The module can be run directly to process the two configured example datasets (Flinders Range and Ninghan Syncline):
python structpts_subsample.pyEdit the DATASETS dictionary at the bottom of the file to point to your own input files.
structpts-subsample/
├── structpts_subsample.py # Main library
├── README.md
├── LICENSE
├── CITATION.cff
├── requirements.txt
├── inputs/ # Sample input datasets
│ ├── sth_flinders_bedding_shapefile.* # Bedding (GSSA — southern Flinders Ranges)
│ ├── 2M_Surface_Geology_M2LFIX.* # Surface geology (GSSA — Flinders Ranges)
│ ├── warox_planar_Clip.* # Bedding (GSWA — Ninghan Syncline)
│ └── 500KClipped4_M2LFIX.* # Surface geology (GSWA — Ninghan Syncline)
├── outputs/ # Pre-computed example outputs (all 7 methods)
│ ├── flinders/ # Results for southern Flinders Ranges dataset
│ └── ninghan/ # Results for Ninghan Syncline dataset
├── examples/
│ ├── example_basic.py # All methods, user-supplied data
│ ├── example_parameter_sweep.py # Grid-cell sweep — Flinders Ranges
│ └── example_firstorder.py # First-order sweep — Ninghan Syncline
└── docs/
└── structural_subsampling_manual_v1.docx
The inputs/ and outputs/ folders use data sourced from GSSA (SARIG) and GSWA open geoscience data portals (see References).

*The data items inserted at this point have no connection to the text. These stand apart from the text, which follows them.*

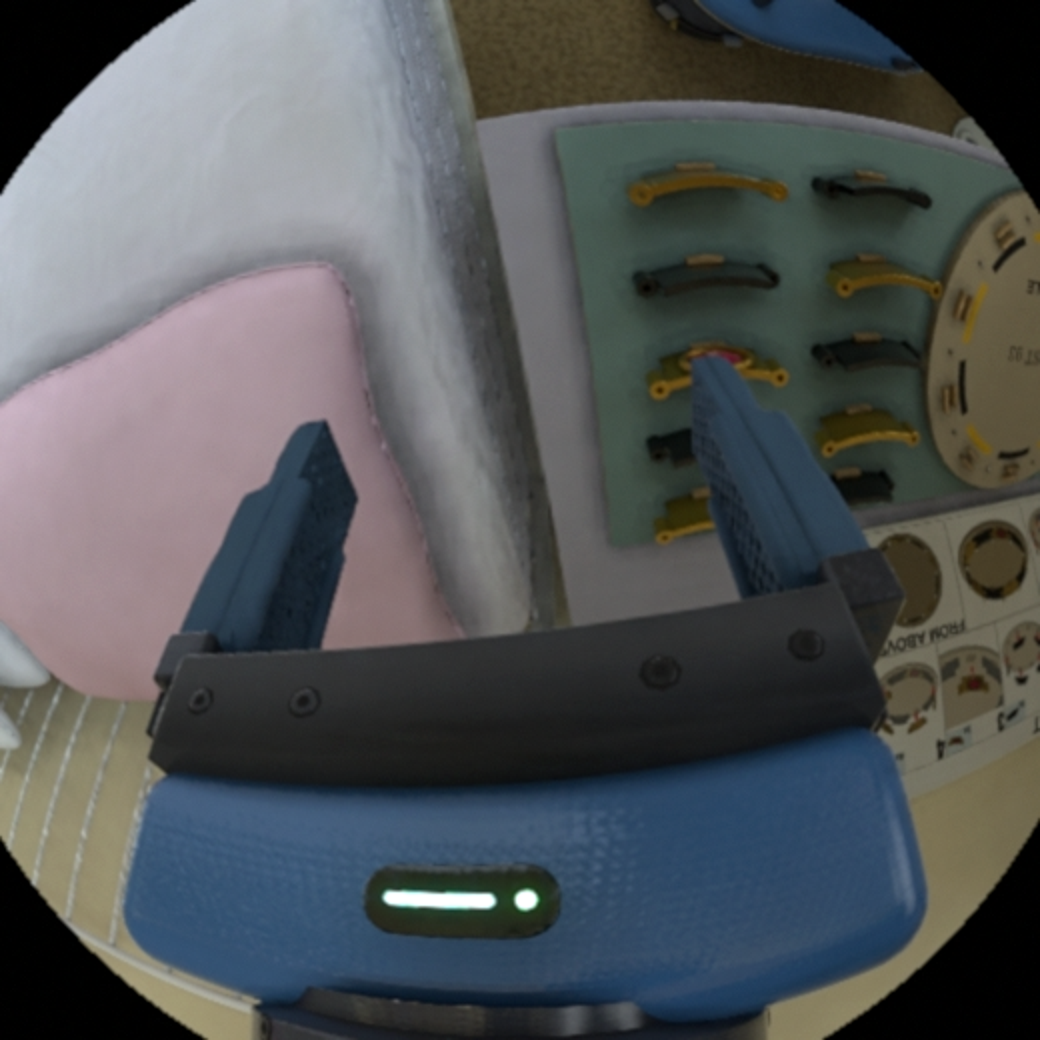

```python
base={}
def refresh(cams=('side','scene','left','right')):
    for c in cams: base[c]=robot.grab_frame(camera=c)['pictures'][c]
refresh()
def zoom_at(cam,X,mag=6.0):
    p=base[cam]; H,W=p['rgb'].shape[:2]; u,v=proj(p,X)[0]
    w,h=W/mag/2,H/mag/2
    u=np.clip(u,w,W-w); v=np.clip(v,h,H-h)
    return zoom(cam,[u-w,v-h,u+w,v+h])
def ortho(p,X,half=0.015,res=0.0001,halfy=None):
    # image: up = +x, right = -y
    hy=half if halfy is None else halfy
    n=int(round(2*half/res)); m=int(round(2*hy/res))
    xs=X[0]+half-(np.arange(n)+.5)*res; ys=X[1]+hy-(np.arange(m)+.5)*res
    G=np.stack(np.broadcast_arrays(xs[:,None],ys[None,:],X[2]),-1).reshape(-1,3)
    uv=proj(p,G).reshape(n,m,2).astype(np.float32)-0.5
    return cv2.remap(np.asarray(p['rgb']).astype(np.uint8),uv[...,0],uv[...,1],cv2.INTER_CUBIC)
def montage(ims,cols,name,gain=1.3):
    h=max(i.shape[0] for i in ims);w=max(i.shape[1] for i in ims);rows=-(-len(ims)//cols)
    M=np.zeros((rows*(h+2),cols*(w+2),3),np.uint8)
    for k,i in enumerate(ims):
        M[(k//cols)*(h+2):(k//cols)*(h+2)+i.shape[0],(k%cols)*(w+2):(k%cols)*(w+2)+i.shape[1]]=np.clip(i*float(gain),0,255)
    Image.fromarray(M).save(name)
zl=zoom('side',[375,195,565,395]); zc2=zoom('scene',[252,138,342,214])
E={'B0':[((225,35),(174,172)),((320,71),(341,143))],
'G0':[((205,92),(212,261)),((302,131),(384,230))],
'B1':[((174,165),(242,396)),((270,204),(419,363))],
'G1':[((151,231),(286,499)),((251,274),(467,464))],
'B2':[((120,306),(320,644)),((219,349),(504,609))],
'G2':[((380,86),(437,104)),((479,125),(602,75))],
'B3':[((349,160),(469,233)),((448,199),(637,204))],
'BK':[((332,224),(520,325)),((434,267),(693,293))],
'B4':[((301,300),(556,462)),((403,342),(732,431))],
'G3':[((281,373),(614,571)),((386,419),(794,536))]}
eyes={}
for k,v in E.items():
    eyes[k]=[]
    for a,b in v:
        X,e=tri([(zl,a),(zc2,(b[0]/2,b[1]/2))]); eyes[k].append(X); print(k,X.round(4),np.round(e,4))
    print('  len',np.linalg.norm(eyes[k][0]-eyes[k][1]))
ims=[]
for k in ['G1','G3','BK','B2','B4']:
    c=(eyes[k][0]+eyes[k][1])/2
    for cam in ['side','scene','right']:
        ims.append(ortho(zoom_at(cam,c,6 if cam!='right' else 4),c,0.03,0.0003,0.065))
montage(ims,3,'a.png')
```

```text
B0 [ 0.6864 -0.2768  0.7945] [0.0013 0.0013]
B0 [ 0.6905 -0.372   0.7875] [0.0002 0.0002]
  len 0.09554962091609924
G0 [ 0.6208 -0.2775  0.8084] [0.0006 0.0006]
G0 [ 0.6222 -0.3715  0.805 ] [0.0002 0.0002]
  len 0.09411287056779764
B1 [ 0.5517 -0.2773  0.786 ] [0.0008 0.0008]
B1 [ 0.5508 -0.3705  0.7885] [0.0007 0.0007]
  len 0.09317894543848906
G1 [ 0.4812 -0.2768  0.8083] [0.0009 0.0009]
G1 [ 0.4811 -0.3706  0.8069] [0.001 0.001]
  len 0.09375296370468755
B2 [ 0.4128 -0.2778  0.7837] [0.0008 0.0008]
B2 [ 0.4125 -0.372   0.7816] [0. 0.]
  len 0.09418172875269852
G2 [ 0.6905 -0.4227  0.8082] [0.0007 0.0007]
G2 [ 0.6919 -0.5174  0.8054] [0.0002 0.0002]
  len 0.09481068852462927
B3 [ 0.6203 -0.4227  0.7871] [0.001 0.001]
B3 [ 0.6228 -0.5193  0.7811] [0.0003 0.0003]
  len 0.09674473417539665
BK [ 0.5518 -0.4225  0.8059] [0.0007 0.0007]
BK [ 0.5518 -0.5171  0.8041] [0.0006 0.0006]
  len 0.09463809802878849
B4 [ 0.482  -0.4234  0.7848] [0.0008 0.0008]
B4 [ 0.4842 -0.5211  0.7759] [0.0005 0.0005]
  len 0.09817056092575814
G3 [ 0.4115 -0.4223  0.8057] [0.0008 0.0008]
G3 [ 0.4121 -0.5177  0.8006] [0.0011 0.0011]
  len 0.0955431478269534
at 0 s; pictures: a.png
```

The example scripts reference these datasets directly — run them from anywhere, paths resolve automatically.
See the examples/ directory for standalone example scripts:
example_basic.py— template for user-supplied data; runs all seven methods at default tolerancesexample_parameter_sweep.py— grid-cell method sweep across 11 resolutions using the supplied Flinders Ranges datasetexample_firstorder.py— first-order subsampling across a 9 × 6 Cartesian product of tolerances using the supplied Ninghan Syncline dataset
If you use this software in your research, please cite it as:
Joshi, R., Jessell, M. & Lindsay, M. (2026). structpts-subsample: Orientation Data
Spatial Reduction for 3D Geological Modelling (Version 1.0.0). Zenodo.

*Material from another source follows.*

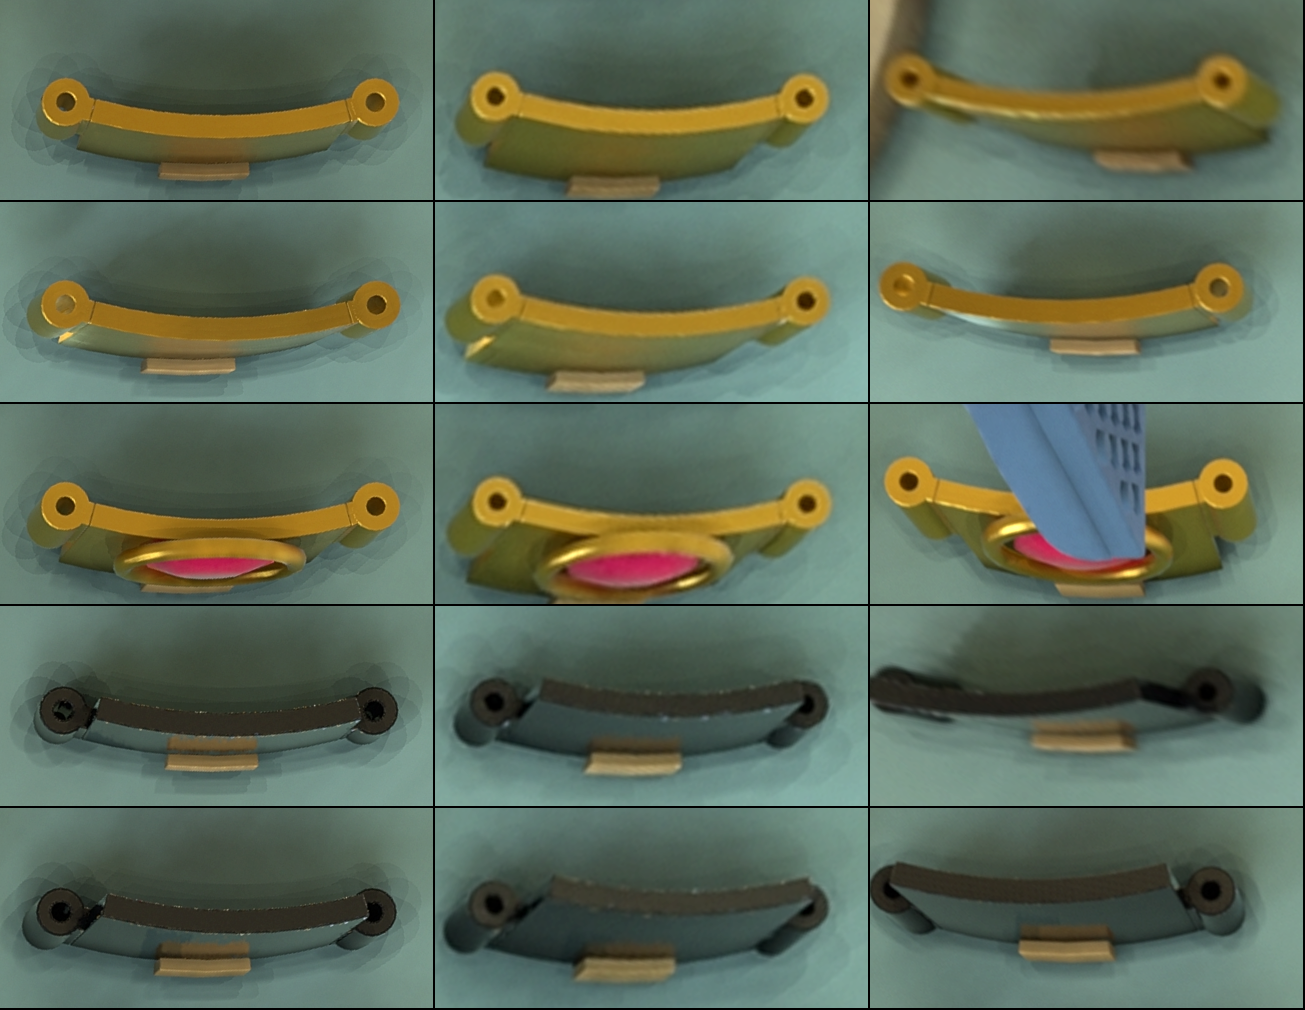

https://doi.org/10.5281/zenodo.20272216
A CITATION.cff file is provided for automated citation tools (GitHub, Zotero, etc.).
- Carmichael, T. & Ailleres, L. (2016). Method and analysis for the upscaling of structural data. Journal of Structural Geology, 83, 121–133. https://doi.org/10.1016/j.jsg.2015.09.003
- Geological Survey of South Australia (GSSA). Bedding orientation and surface geology datasets for the southern Flinders Ranges. SARIG — South Australia's Resource Information Gateway, Department for Energy and Mining, Government of South Australia. https://map.sarig.sa.gov.au/
- Geological Survey of Western Australia (GSWA). Structural geology and 1:500 000 interpreted bedrock geology data for the Ninghan Syncline, Murchison region. GSWA Open File Geoscience Data, Department of Mines, Industry Regulation and Safety, Government of Western Australia. https://dasc.dmirs.wa.gov.au/
- Kent, J.T. (1982). The Fisher-Bingham distribution on the sphere. Journal of the Royal Statistical Society Series B, 44(1), 71–80.

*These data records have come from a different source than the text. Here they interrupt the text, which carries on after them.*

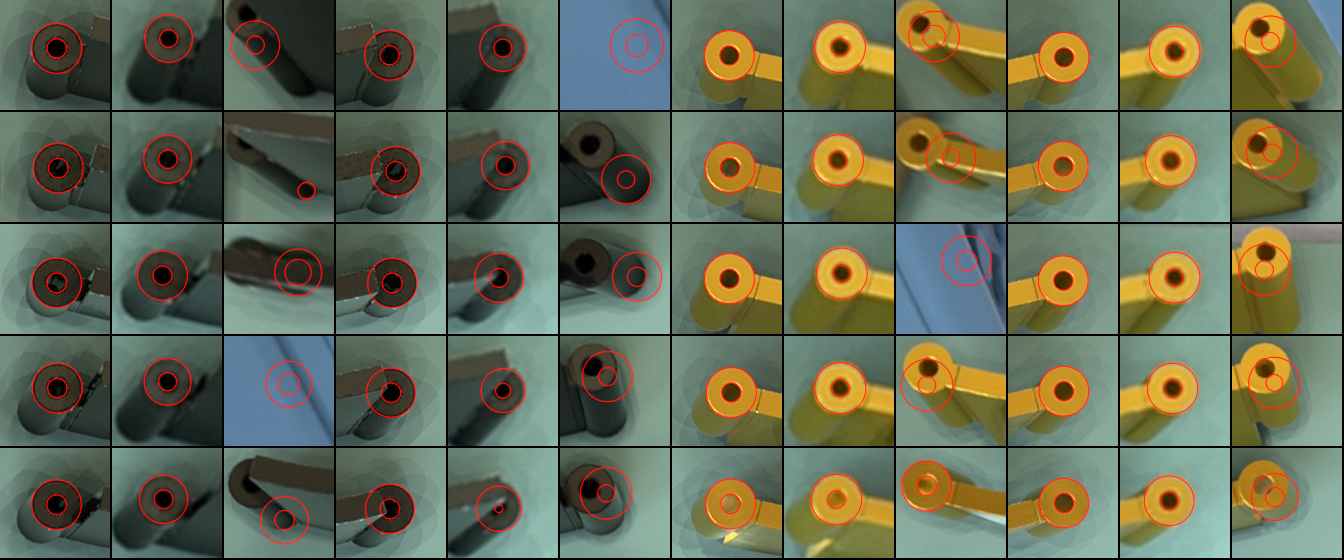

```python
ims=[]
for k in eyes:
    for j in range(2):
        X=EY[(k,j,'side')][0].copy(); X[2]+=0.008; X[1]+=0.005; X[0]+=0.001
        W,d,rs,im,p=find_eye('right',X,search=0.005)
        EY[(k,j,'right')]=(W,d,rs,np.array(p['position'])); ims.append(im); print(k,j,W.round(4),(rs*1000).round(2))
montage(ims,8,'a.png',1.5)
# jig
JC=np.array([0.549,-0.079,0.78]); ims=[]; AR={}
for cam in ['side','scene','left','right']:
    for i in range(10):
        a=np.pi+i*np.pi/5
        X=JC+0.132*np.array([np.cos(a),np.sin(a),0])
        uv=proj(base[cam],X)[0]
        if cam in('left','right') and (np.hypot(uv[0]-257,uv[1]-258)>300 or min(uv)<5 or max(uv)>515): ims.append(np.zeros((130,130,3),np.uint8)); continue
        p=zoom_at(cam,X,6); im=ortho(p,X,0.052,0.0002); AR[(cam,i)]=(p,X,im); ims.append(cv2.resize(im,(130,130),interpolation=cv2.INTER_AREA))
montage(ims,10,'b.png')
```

- Leong, L.S. & Carlile, J.C. (1998). A method for estimating the Kent distribution parameters for orientation data. Mathematical Geology.
- Putz, M., Klötzli, U., Siebel, W., & Schmid, R. (2006). Application of the Monte Carlo method in geochronology. Contributions to Mineralogy and Petrology, 152(4), 501–514.
MIT License. See LICENSE for details.